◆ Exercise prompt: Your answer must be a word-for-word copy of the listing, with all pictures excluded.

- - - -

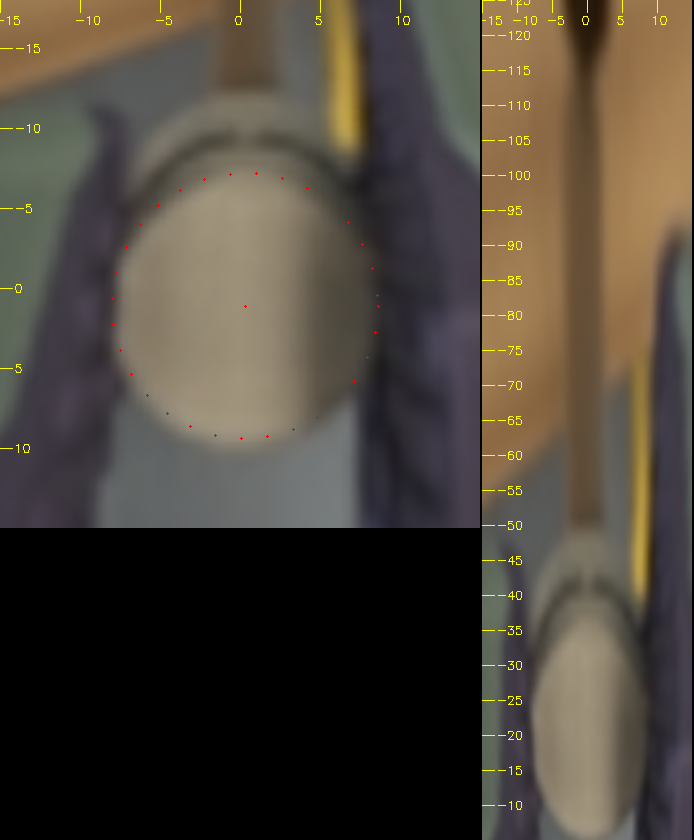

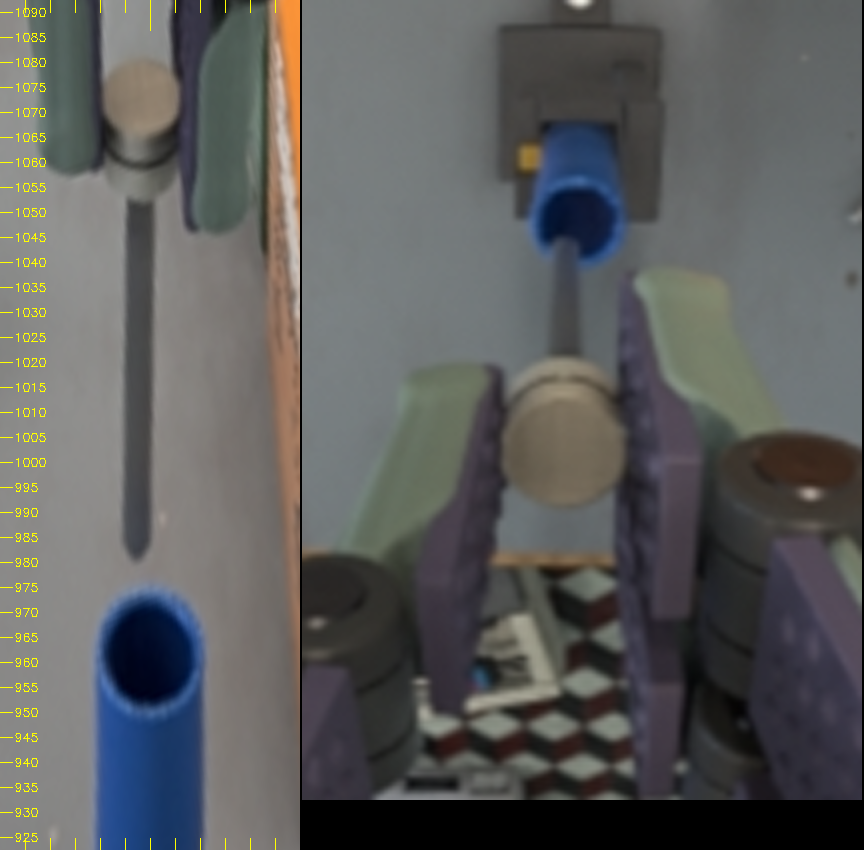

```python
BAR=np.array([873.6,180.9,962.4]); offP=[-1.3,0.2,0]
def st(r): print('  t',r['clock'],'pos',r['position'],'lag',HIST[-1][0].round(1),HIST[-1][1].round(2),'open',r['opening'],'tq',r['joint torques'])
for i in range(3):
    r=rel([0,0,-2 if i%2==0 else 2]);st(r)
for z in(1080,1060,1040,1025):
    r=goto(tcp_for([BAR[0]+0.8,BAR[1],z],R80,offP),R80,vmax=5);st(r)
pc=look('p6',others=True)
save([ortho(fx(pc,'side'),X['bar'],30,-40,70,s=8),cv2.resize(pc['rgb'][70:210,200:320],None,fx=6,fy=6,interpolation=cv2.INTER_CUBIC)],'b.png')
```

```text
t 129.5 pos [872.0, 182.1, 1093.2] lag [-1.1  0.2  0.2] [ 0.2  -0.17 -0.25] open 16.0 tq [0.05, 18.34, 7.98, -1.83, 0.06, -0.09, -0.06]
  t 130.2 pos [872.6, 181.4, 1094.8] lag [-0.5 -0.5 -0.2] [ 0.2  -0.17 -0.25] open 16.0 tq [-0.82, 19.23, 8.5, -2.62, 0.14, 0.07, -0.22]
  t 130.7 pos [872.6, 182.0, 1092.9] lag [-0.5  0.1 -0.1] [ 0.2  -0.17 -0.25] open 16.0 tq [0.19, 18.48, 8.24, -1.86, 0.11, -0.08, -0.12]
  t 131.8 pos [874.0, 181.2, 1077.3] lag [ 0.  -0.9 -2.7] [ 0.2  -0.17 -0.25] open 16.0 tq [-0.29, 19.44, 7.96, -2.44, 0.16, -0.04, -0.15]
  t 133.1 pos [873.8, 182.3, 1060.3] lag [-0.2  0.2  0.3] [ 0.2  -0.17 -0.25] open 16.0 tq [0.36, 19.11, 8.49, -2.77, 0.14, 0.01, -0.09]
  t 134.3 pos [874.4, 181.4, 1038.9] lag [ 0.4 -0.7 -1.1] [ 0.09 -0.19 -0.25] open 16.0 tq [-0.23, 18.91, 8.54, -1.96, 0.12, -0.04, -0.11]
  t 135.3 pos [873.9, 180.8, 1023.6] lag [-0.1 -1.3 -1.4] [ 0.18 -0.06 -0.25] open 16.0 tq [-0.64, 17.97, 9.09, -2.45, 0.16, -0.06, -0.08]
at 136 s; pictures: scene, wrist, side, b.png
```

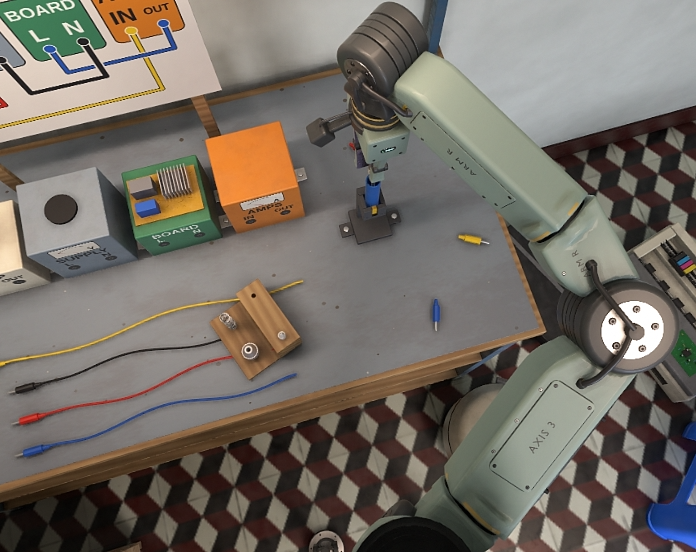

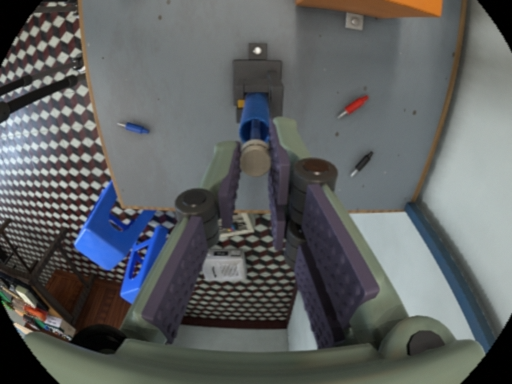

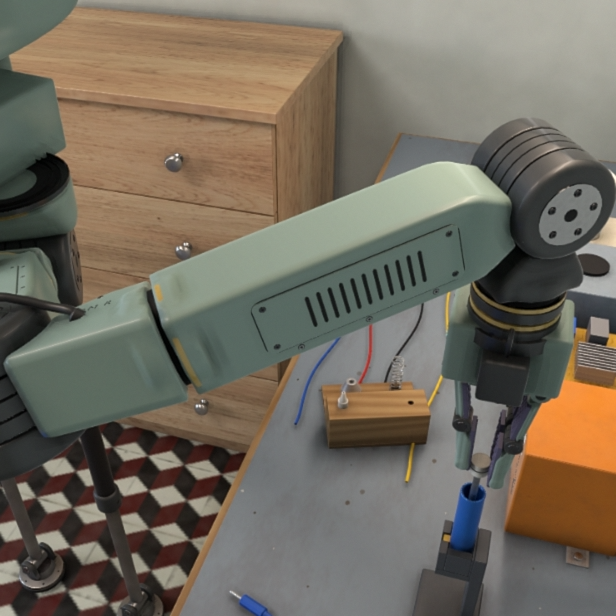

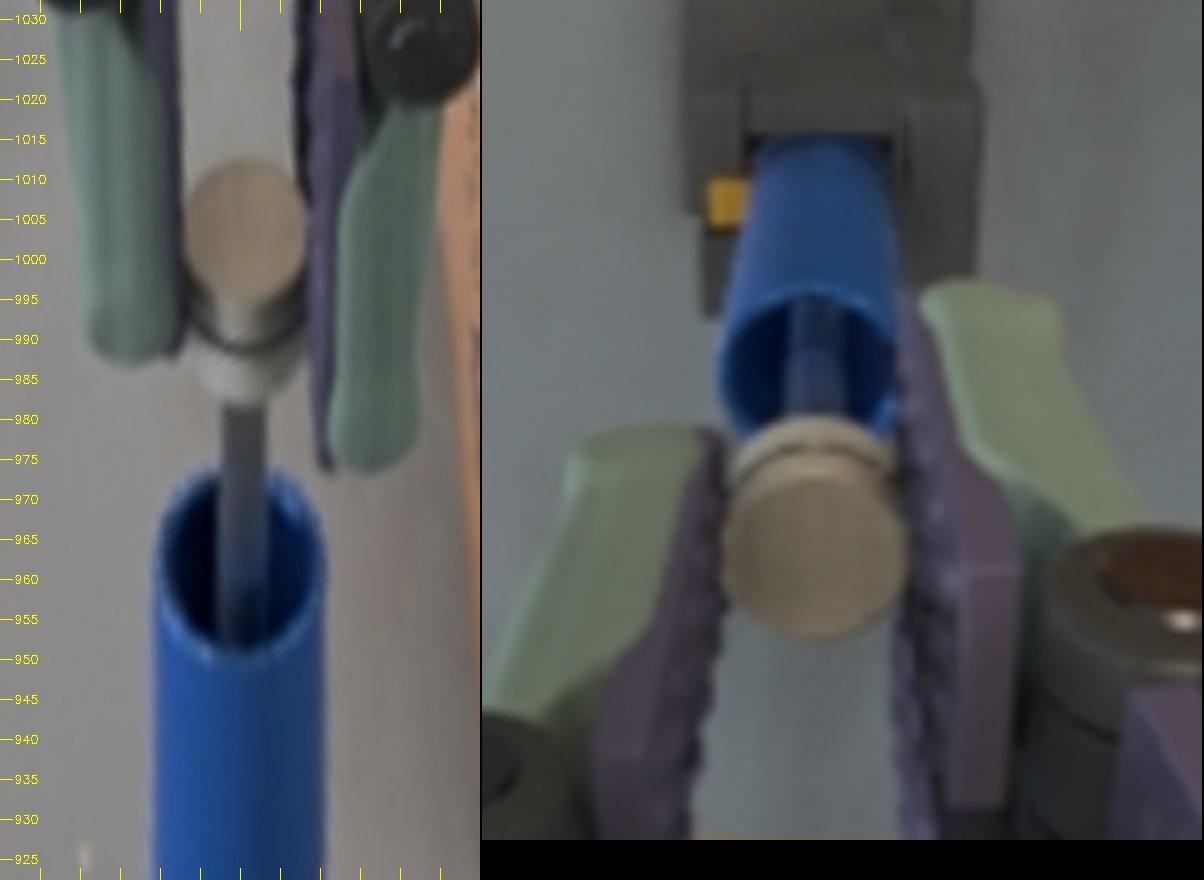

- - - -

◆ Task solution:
```python
BAR=np.array([873.6,180.9,962.4]); offP=[-1.3,0.2,0]
def st(r): print('  t',r['clock'],'pos',r['position'],'lag',HIST[-1][0].round(1),HIST[-1][1].round(2),'open',r['opening'],'tq',r['joint torques'])
for i in range(3):
    r=rel([0,0,-2 if i%2==0 else 2]);st(r)
for z in(1080,1060,1040,1025):
    r=goto(tcp_for([BAR[0]+0.8,BAR[1],z],R80,offP),R80,vmax=5);st(r)
pc=look('p6',others=True)
save([ortho(fx(pc,'side'),X['bar'],30,-40,70,s=8),cv2.resize(pc['rgb'][70:210,200:320],None,fx=6,fy=6,interpolation=cv2.INTER_CUBIC)],'b.png')
```

```text
t 129.5 pos [872.0, 182.1, 1093.2] lag [-1.1  0.2  0.2] [ 0.2  -0.17 -0.25] open 16.0 tq [0.05, 18.34, 7.98, -1.83, 0.06, -0.09, -0.06]
  t 130.2 pos [872.6, 181.4, 1094.8] lag [-0.5 -0.5 -0.2] [ 0.2  -0.17 -0.25] open 16.0 tq [-0.82, 19.23, 8.5, -2.62, 0.14, 0.07, -0.22]
  t 130.7 pos [872.6, 182.0, 1092.9] lag [-0.5  0.1 -0.1] [ 0.2  -0.17 -0.25] open 16.0 tq [0.19, 18.48, 8.24, -1.86, 0.11, -0.08, -0.12]
  t 131.8 pos [874.0, 181.2, 1077.3] lag [ 0.  -0.9 -2.7] [ 0.2  -0.17 -0.25] open 16.0 tq [-0.29, 19.44, 7.96, -2.44, 0.16, -0.04, -0.15]
  t 133.1 pos [873.8, 182.3, 1060.3] lag [-0.2  0.2  0.3] [ 0.2  -0.17 -0.25] open 16.0 tq [0.36, 19.11, 8.49, -2.77, 0.14, 0.01, -0.09]
  t 134.3 pos [874.4, 181.4, 1038.9] lag [ 0.4 -0.7 -1.1] [ 0.09 -0.19 -0.25] open 16.0 tq [-0.23, 18.91, 8.54, -1.96, 0.12, -0.04, -0.11]
  t 135.3 pos [873.9, 180.8, 1023.6] lag [-0.1 -1.3 -1.4] [ 0.18 -0.06 -0.25] open 16.0 tq [-0.64, 17.97, 9.09, -2.45, 0.16, -0.06, -0.08]
at 136 s; pictures: scene, wrist, side, b.png
```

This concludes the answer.